From Louisiana came words of enthusiastic rejoicing. New Orleans, especially, was lavish in her praise.

The Confederate Congress tendered the following vote of thanks to General Beauregard and the troops under him:

No. 103.—A resolution of thanks to Brigadier-General G. T. Beauregard and the army under his command for their conduct in the affair of Fort Sumter.

Be it unanimously resolved, by the Congress of the Confederate States of America, That the thanks of the people of the Confederate States are due, and through this Congress are hereby tendered, to Brigadier-General G. T. Beauregard and the officers, military and naval, under his command, and to the gallant troops of the State of South Carolina, for the skill, fortitude, and courage by which they reduced, and caused the surrender of, Fort Sumter, in the harbor of Charleston, on the 12th and 13th days of April, 1861. And the commendation of Congress is also hereby declared of the generosity manifested by their conduct towards a brave and vanquished foe.

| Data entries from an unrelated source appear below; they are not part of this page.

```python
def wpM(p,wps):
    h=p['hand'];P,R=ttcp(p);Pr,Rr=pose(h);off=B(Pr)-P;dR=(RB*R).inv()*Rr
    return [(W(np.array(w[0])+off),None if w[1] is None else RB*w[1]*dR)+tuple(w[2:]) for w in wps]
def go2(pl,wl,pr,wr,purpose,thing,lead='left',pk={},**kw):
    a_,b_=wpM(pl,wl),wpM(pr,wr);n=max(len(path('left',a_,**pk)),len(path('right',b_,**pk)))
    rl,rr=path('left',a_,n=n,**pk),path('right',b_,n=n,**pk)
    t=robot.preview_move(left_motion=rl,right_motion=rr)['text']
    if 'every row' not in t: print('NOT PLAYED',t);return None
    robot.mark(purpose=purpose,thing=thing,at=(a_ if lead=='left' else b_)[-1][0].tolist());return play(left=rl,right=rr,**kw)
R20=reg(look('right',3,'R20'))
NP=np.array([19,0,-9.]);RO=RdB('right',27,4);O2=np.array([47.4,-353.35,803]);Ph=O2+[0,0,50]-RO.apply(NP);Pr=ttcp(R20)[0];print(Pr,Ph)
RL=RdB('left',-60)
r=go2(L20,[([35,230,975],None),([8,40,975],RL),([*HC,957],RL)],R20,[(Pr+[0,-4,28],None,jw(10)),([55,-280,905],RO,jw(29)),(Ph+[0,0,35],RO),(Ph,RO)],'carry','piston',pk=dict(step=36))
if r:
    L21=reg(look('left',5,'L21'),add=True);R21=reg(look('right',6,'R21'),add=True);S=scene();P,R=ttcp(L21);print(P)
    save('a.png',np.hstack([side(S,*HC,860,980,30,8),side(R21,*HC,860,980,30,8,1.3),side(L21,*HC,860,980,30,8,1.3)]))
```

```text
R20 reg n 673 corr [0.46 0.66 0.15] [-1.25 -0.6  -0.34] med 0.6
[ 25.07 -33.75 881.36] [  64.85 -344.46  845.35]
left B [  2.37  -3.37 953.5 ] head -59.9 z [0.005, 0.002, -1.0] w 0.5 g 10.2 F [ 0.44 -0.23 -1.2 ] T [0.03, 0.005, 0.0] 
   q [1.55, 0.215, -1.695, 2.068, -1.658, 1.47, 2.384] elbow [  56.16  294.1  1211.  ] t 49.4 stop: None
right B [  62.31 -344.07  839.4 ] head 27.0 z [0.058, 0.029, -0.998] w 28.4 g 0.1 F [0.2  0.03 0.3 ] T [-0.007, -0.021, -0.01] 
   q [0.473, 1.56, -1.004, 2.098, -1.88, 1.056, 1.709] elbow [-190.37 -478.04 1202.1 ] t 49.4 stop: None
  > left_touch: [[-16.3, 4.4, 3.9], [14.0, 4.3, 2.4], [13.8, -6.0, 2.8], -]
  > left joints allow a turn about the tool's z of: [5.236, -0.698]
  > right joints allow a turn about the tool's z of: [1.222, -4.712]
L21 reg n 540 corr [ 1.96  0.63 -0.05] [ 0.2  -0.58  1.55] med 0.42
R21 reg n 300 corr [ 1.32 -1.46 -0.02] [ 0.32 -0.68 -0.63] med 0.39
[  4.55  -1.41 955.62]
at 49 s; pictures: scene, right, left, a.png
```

Be it further resolved, That a copy of this resolution be communicated by the President to General Beauregard, and through him to the army then under his command.

‘Approved May 4th, 1861.’

South Carolina almost adopted General Beauregard as one of her own sons. The Legislature of that State, at its first session after the fall of Sumter, unanimously passed a resolution, the principal part of which is given below:

in General Assembly, S. C., November 28th, 1861.
Resolved, That the General Assembly of South Carolina, in grateful recognition of the distinguished services of General G. T. Beauregard in the cause of Southern independence, hereby tender to him the privilege of sending two pupils to be educated at the military schools of this State, etc.

Resolved, That his excellency the governor be requested to communicate the foregoing to General G. T. Beauregard.’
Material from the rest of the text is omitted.